L’italianità pouvait venir de Fabio Luisi, au pupitre, très contesté par le public. Fabio Luisi l’italien, tout comme Bertrand de Billy le français, n’est pas prophète en son pays. Ces deux chefs dirigent partout sauf chez eux. Affaire de choix, mais aussi de réseaux sans doute. Luisi est un chef de bonne facture, qui sait tenir un orchestre, mais qui n’est cependant pas un grand inventeur (tout comme de Billy…), peut-être aurait-il fallu pour cette Tosca plus d’idées nouvelles, qui collent à la vision sulfureuse de Bondy. Quand un directeur donnera-t-il une Tosca à Ingo Metzmacher?…
Il faudrait bien sûr être dans la salle pour mieux juger: ce fut un beau moment de chant et de théâtre, un grand moment? pas vraiment…mais on ne peut tout avoir à la fois.
Toutes les photos sont prises sur le site du Nationaltheater (dans la Galerie sur Tosca)

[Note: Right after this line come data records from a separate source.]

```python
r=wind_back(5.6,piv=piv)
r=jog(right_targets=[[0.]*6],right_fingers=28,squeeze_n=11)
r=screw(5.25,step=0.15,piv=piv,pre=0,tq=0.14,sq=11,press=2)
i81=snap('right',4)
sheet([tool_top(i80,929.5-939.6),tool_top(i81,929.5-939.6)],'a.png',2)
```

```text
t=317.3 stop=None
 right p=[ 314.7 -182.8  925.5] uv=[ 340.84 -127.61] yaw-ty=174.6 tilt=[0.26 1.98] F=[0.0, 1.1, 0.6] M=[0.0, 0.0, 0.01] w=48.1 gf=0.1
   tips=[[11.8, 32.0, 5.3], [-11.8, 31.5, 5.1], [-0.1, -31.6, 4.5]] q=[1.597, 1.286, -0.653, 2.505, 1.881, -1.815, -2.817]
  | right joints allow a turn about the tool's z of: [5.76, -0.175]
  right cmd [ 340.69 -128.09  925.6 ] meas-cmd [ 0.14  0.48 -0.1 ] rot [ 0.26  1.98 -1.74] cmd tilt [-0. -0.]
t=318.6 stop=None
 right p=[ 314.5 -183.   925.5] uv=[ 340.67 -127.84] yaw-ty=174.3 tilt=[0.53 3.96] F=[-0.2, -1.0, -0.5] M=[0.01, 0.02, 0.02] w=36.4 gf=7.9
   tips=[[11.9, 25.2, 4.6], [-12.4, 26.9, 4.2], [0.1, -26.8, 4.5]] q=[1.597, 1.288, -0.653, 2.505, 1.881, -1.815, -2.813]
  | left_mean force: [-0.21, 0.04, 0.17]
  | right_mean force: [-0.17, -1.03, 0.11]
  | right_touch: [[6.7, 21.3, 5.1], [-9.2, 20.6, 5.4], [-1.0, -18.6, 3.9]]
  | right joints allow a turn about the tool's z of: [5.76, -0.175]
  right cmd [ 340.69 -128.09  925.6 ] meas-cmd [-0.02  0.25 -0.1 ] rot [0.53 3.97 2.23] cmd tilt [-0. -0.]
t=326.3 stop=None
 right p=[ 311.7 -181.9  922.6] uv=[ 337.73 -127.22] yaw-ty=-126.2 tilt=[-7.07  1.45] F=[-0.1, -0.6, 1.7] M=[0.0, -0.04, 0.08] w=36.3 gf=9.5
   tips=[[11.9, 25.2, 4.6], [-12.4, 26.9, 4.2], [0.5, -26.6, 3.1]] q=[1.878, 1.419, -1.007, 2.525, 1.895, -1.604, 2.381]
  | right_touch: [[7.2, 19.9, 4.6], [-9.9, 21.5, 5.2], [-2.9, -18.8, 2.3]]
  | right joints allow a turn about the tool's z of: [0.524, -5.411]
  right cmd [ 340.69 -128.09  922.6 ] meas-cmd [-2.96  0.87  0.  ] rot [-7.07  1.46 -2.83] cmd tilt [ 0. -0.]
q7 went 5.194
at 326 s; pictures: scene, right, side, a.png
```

Le direct d’ Arte a sauté pendant près de 30 minutes !
Et il y avait un problème de son (synchronisation ?).
Sinon, au milieu de tous ces problèmes, j’ai apprécié Kaufmann qui est un chanteur fabuleux (un peu l’antithèse de Alagna).
Dommage que l’âge et le physique de Mattila n’étaient pas crédibles. Même si elle chante très bien !
Je crois que, le jour de la retransmission, le final a été loupé : normalement, dans cette mise en scène (que j’avais vue au cinéma en direct de NY), Tosca se jette bien du château. Retenue par des fils invisibles, elle restait suspendue une ou deux secondes dans les airs au-dessus du vide et le noir se faisait. C’était assez saisissant. Soit l’effet n’a pas fonctionné ce soir-là, soit il a été supprimé, mais c’est dommage. Un beau moment malgré tout et une belle mise en scène en effet.